If you are like me, you experience life now as an ongoing season of upheaval and distress. Between the pandemic’s staggering death count and losses and the racial wounds and ideological rifts we face each day, who doesn’t feel the crushing weight of pain? Yes, the outcome of the George Floyd trial and the success in vaccinating millions of Americans is a move in the right direction–and yet, even successes can trigger more grief. Just ask anyone who lost a loved one. When a new positive event takes place, it can sometimes trigger a shockingly deep wave of grief and loss. There is a lot of evidence that the way of grief and loss is just now really breaking on us like a tidal wave.

Have you ever wanted to an audience with God to tell him of your unspeakable pain? You are not alone. Job did. The Psalmists did. Jesus, the son of God, even did. We have their complaints and laments recorded for us to read and emulate. And since they are recorded in Scripture, we can accept that God invites us to make these cries known to him and to our neighbors.

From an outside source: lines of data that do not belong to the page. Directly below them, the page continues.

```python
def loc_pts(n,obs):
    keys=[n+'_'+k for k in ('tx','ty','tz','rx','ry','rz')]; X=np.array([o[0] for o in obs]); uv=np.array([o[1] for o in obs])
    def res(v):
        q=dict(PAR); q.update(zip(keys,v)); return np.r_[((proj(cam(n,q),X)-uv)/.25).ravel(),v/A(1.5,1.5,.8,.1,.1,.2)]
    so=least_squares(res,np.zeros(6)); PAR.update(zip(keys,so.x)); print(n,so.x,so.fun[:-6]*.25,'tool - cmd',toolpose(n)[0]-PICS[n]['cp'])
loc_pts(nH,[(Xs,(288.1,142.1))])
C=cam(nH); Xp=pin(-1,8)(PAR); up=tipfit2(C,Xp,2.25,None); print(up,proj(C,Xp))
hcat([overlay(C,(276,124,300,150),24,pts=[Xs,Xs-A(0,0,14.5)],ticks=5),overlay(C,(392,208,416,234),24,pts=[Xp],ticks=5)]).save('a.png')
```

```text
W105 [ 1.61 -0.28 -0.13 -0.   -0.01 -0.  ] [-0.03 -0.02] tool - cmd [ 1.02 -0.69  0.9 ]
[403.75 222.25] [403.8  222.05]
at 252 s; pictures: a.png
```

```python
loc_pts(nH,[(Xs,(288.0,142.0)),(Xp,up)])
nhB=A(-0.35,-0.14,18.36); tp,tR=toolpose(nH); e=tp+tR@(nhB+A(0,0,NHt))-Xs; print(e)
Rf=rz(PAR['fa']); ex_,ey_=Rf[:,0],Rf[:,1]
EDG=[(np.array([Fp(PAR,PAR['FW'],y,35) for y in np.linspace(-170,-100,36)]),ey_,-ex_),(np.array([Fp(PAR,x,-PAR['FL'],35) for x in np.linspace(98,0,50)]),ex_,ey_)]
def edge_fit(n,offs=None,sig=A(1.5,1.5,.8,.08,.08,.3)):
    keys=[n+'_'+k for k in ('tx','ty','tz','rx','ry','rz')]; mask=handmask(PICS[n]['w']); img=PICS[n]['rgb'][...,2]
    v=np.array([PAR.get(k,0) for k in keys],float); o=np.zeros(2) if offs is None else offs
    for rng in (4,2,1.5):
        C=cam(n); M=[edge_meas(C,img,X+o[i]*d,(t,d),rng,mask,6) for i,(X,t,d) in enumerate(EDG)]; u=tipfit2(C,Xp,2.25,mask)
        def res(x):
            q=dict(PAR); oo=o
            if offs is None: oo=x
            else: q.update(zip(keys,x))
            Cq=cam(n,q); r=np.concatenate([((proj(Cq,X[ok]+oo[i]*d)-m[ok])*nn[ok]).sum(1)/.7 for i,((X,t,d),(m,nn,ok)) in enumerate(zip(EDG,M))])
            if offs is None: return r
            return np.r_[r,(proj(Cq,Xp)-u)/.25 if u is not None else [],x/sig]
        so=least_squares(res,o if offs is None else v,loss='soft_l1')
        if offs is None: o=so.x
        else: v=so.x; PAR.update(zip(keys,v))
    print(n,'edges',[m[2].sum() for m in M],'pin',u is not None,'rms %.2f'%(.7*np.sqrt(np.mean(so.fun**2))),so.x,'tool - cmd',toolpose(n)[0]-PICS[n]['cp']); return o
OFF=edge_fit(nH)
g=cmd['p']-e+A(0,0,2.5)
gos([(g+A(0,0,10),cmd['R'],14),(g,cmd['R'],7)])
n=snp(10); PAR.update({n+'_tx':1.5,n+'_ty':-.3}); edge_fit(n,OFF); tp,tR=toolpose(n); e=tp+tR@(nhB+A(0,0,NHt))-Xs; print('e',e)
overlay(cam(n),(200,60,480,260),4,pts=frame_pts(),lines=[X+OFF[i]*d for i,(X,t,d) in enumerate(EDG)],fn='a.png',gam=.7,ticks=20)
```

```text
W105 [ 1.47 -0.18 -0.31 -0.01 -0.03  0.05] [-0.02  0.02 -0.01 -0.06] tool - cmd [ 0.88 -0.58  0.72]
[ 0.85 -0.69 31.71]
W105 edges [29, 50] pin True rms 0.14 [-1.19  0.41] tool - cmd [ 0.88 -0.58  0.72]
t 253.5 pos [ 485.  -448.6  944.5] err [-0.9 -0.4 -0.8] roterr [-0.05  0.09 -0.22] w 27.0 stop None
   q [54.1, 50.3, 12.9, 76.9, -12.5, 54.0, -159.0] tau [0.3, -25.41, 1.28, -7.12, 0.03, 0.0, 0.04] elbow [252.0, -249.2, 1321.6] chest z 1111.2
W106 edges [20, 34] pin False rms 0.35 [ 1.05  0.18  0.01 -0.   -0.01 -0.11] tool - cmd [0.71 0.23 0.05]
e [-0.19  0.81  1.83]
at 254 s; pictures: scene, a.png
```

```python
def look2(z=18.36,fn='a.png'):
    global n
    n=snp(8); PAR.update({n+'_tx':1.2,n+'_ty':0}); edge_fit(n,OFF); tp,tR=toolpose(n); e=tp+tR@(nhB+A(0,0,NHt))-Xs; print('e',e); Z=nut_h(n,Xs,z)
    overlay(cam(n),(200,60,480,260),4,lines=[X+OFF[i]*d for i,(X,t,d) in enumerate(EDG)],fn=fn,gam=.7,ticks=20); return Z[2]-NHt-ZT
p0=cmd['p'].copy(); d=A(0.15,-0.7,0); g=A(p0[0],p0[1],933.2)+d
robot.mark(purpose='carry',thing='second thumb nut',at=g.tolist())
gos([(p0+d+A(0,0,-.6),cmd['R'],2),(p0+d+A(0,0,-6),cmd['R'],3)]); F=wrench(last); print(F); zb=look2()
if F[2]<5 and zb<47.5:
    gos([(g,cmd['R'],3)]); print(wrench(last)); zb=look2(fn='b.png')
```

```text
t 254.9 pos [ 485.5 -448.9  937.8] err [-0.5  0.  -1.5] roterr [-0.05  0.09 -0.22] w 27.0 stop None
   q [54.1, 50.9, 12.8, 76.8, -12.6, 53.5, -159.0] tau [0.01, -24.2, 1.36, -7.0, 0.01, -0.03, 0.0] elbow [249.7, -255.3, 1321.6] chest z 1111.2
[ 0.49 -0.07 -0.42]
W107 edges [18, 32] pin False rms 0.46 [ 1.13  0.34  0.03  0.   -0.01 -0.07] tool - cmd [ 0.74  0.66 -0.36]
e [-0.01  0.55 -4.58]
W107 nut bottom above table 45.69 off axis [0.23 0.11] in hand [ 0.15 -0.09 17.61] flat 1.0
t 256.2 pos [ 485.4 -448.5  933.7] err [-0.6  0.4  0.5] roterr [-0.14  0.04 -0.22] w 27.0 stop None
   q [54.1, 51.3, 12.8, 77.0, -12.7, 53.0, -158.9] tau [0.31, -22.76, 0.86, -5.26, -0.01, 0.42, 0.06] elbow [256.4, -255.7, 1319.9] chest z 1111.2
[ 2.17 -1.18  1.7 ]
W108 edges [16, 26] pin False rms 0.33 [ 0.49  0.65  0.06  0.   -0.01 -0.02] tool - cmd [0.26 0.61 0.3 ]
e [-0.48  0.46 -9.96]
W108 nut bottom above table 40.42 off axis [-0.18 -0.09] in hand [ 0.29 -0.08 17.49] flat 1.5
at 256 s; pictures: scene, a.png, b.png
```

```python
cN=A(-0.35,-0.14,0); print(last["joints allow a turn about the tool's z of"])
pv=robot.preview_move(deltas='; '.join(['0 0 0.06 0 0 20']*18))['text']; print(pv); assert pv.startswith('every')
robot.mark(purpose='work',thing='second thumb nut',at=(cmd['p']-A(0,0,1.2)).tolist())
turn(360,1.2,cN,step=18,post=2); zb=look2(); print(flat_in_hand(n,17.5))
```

If you want some help in writing a lament to express your pain to God and to your friends, consider using this new tool just created by the Trauma Healing Institute at American Bible Society. I want to point out a simple and free download where you can do this. Hear how the creators describe the need to lament:

In moments when human dignity is being diminished and violated…When safety and justice feel forgotten or impossible to find…When we feel like we cannot take another step…


Our pain is not a burden to God. God is present.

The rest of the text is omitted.